On Wed, Apr 06, 2016 at 11:52:52AM -0400, Richard Yao wrote: > On 04/06/2016 10:58 AM, M. J. Everitt wrote: > > What, if any, is the benefit of squashing /usr out of the equation? I > > happen to have a few workstations that load their /usr off an NFS share > > presently, with some bodgery-workarounds I did pre the udev notification > > about initramfs's which I have never got around to implementing > > (although I'm pretty sure I have the tools now to do, along with UUIDs > > for boot media). > > The idea in Solaris is to enable atomic updates via the /usr mount > without touching data files in /etc or temporary files in /var. Usually, > this would be done on reboot and could be propagated to many systems > either via /usr on NFS or ZFS send/recv. > > This works well on Solaris because both software versions are pegged > (such that file formats in /etc are stable) in favor of backported fixes > and the FHS does not change across major OS versions. The same goes for > RHEL.

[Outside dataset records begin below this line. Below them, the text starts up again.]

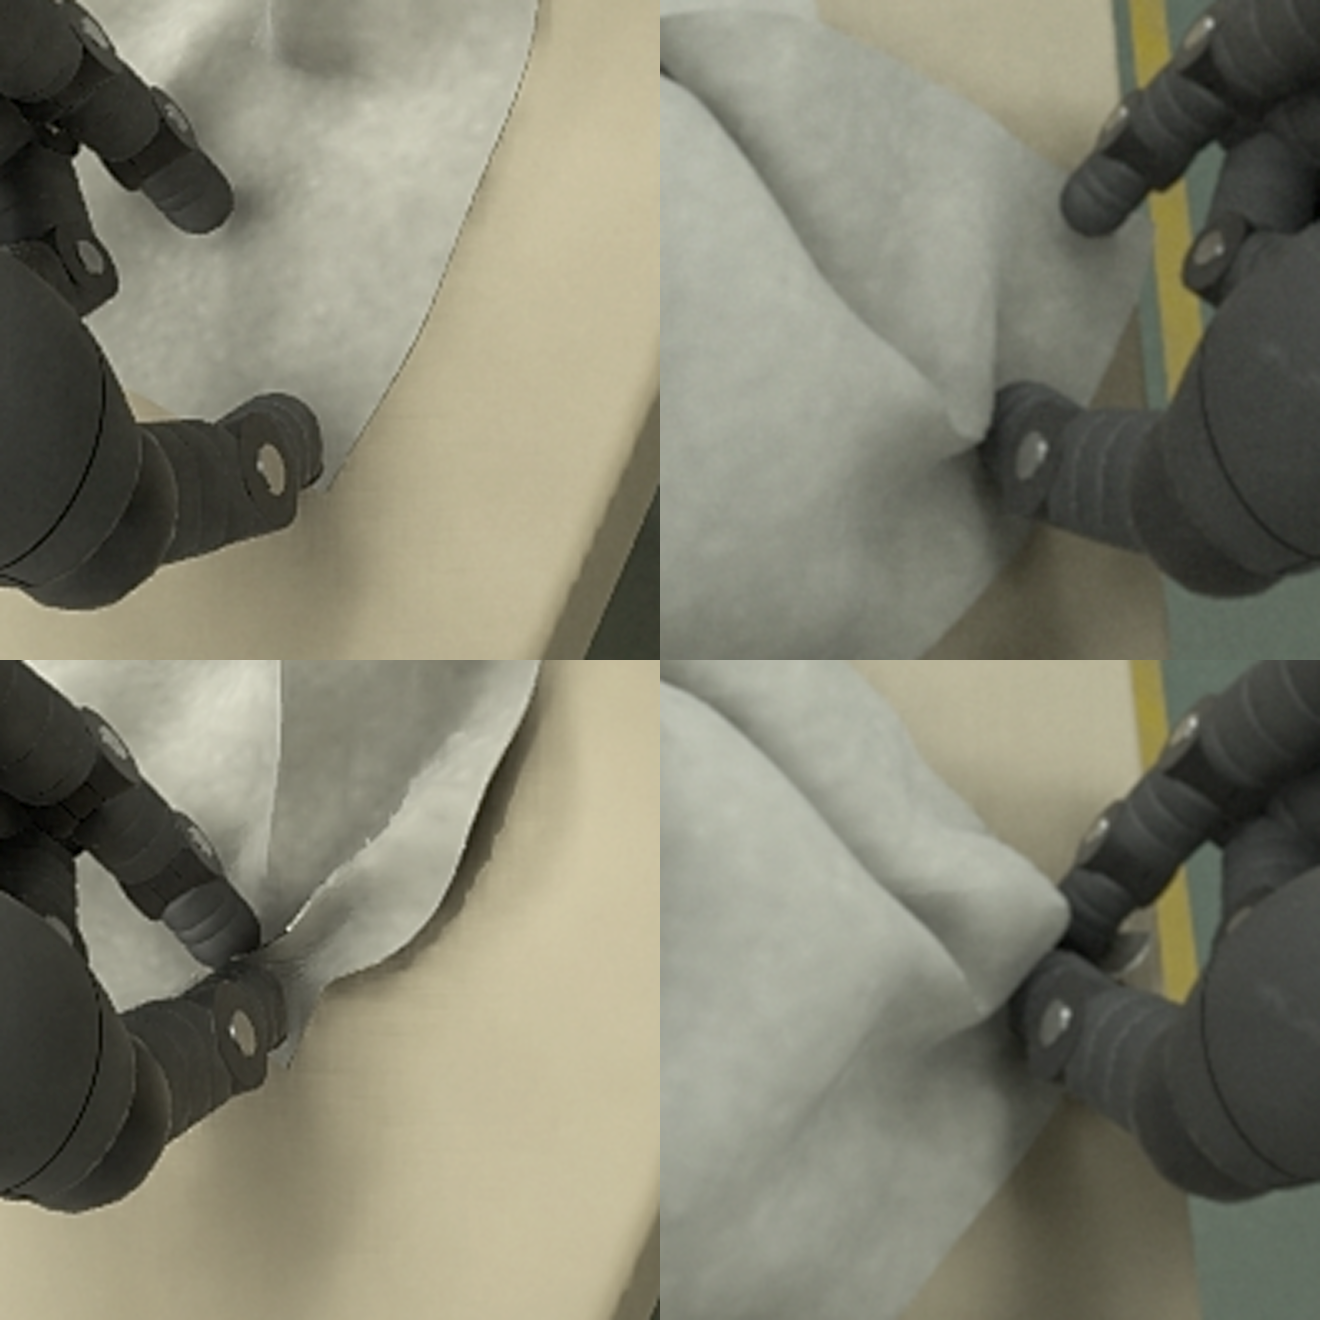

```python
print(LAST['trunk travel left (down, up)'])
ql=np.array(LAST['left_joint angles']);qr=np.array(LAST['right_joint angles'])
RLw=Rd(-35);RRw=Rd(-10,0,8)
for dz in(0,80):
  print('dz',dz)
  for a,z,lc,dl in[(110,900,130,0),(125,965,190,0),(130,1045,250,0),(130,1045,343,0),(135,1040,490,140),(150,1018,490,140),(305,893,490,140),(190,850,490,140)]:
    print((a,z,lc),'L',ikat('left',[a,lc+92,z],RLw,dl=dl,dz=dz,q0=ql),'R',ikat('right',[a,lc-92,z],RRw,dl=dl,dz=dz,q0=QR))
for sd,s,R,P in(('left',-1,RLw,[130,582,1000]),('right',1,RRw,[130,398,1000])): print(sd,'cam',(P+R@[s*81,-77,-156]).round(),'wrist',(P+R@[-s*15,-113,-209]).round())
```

Also, there are other benefits to the /usr merge [1]. Note, we are not
talking about squashing /usr out of the equasion, but merging /bin,
/sbin and /lib* into their counterparts in /usr and creating symlinks in
the root directory pointing to the counterparts in /usr.
>
> Gentoo systems managed this way will suffer from multiple problems:
>
> * Software updates that change the configuration file format without
> supporting the older format will break.
>
> * Software updates that change the boot scripts will break.
>
> * Future baselayout updates will not be able to touch anything outside
> of /usr and anything requiring such things be touched will break.
>
> * An update to /usr that adds new software will fail to include things
> outside of /usr, like the boot scripts and configuration files.
>
> * The package database will fall out of sync with /usr (or be broken
> period). Presumably, if you are updating this way, you should expect the
> package database to be broken.
>
> These are likely to be mostly fixable, but I do not think we have a plan
> in place to fix them right now. The general staleness of Solaris and
> RHEL handle the first 3 issues for them for free.
>
> I have not looked at the specifics of how Solaris handles the 4th, but I
> know that SMF in OpenSolaris descendents will update manifests on first
> boot into a new boot environment. That suggests to me that the Solaris
> boot scripts handle it by comparing /etc with /usr.
>
> As for the 5th, the package database is not broken in Solaris zones
> where the /usr merge is leveraged to enable easy updates. However, I do
> not know how updating all zones works when zones have independently
> installed software. It might be that the software is installed in
> /usr/local inside the zone and conflicts are the user's problem, but it
> has been so long since I used an illumos distribution (which is
> descended from OpenSolaris) that I do not remember.
I don't think any of these issues are issues that Gentoo systems
managed like this do not already have.
If you are mounting /usr from nfs right now, for example,
things are worse, because you also have to worry about whether packages
split their installations between /usr/lib*->/lib* and
/usr/{,s}bin->/{s,}bin.
> > Whilst these aren't currently scheduled for upgrade, I don't personally
> > see any merit, given discussions here about work needed to 'shore up' a
> > change to match some particular use case. I would therefore definitely
> > agree with those that have proposed that this is an Option and not a
> > standard gentoo install item unless there are some specific caveats that
> > this solves.
>
> The original purpose of the /usr merge in Solaris was to make managing
> updates easier. Redhat realized that and copied it. Copying it too
> without doing the enabling work necessary for a rolling distribution
> would be setting a trap for users who would think that they can manage
> deployments of Gentoo like they can manage deployments Solaris and/or RHEL.